My goal for today is to finish writing code for the WikiProject models, and generate work lists for all projects. Once the lists are ready, I'll write some introductions to them as well.

WikiProject China model[edit]

I've streamlined the process of combining our various datasets and training a GBM model. For WikiProject China, this required fewer synthetic samples than WikiProject Medicine, since the former has a larger number of Top-importance articles. WikiProject China's article distribution amongst the four importance categories is as follows:

Rating N articles
Top 413
High 1,684
Mid 9,632
Low 13,557

I decided to do model building in two stages. First I do a traditional training & test phase where I seek to understand the general performance of the model. In this phase, the datasets are disjoint, and the classes are all balanced in both the training and test sets. If the first stage is reasonably successful, I then resample a second, larger dataset (with balanced classes) and train a model on that. This is then used to predict the importance rating of the entire WikiProject. In both cases I use 10-fold cross-validation to determine training model accuracy and decide on appropriate minimum node size and forest size.

When it comes to WikiProject China, the performance in the first stage showed promise, with an overall accuracy of 54.25% on a test set of 400 articles (100 per class). Performance on Top-importance articles is reasonably high at 75% accuracy. There is some confusion between Top- and High-importance as we saw previously in WikiProject Medicine. Accuracy for the other classes goes from 43% to 56%, and similarly as we saw for WPMED there is quite some confusion between Mid- and Low-importance.
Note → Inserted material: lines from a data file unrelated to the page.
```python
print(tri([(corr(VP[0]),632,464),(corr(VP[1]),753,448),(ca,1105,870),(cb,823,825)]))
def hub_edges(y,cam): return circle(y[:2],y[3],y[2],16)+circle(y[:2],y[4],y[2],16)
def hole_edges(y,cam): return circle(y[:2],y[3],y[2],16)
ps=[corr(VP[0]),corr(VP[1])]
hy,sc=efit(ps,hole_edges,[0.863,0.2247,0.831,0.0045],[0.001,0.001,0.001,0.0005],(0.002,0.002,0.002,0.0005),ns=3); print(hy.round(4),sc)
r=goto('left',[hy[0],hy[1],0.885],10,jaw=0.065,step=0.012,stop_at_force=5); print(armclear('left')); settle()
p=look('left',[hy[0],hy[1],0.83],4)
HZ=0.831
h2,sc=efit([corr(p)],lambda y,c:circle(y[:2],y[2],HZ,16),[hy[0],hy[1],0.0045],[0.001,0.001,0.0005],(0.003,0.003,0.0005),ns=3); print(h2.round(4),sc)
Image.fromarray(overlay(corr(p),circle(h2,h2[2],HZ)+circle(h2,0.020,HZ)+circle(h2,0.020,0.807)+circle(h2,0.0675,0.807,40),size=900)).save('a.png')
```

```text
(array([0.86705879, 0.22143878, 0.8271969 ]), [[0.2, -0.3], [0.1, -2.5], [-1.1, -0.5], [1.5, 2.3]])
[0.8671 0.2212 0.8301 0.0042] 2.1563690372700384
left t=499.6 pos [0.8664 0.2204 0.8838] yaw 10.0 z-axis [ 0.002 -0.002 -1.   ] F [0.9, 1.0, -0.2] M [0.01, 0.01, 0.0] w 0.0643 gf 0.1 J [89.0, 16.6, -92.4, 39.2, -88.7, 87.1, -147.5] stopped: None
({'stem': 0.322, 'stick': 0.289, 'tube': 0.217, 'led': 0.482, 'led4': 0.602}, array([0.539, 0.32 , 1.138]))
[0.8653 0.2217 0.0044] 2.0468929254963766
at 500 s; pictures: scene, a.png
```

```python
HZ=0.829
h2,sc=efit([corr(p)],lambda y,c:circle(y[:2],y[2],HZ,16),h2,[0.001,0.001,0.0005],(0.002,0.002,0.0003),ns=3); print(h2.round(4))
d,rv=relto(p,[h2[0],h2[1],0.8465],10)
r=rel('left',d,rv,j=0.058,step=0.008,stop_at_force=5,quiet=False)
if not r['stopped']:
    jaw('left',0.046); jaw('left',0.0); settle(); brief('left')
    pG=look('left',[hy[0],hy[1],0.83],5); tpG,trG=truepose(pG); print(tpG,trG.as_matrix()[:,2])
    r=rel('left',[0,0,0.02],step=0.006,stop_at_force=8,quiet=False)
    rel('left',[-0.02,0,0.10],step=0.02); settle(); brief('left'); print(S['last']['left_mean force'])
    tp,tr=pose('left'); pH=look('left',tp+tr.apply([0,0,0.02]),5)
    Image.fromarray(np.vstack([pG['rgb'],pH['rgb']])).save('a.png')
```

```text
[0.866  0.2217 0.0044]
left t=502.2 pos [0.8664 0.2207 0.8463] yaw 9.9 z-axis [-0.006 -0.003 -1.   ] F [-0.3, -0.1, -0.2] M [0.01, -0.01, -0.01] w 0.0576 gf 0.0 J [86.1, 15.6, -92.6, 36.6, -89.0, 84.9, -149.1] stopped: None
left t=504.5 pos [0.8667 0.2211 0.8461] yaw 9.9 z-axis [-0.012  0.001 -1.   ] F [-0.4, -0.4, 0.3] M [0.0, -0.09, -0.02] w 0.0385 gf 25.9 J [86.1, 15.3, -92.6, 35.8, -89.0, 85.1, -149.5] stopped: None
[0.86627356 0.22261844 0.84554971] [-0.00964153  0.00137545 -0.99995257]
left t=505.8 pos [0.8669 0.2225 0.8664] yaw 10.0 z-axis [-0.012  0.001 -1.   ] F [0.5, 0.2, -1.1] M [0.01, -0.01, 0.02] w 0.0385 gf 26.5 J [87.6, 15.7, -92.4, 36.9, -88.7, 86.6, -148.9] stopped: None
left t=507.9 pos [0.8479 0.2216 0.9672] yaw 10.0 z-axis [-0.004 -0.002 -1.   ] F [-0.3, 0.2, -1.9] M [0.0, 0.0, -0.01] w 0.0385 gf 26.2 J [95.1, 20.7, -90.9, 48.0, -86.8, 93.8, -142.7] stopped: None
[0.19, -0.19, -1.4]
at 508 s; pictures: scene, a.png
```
Given that WikiProject China has slightly more than 1,600 High-importance articles, I decided to make the second training set contain 6,400 articles. This meant generating 1,200 synthetic samples for Top-importance articles. Once that was done, the cross-validation suggested a minimum node size of 8, and a forest size of 2,213. Using those parameters, the model predicts the articles in WikiProject China as follows:

Top High Mid Low Accuracy
Top 329 71 9 4 79.66%
High 387 763 278 256 45.31%
Mid 470 2,387 3,690 3,085 38.31%
Low 305 2,255 3,241 7,756 57.21%
Average 49.58%

Overall performance is somewhat lower than what we have seen previously in WikiProject Medicine. This is partly due the Low-importance class not being as easy to predict as it was in WPMED. We can also see that the other classes are to some degree spanning the whole spectrum, notice how there's more than two thousand Low-importance articles that are predicted to be High-importance. Just like we discussed when it comes to WikiProject Medicine, performance is limited by the underlying data, but we might still have a useful solution.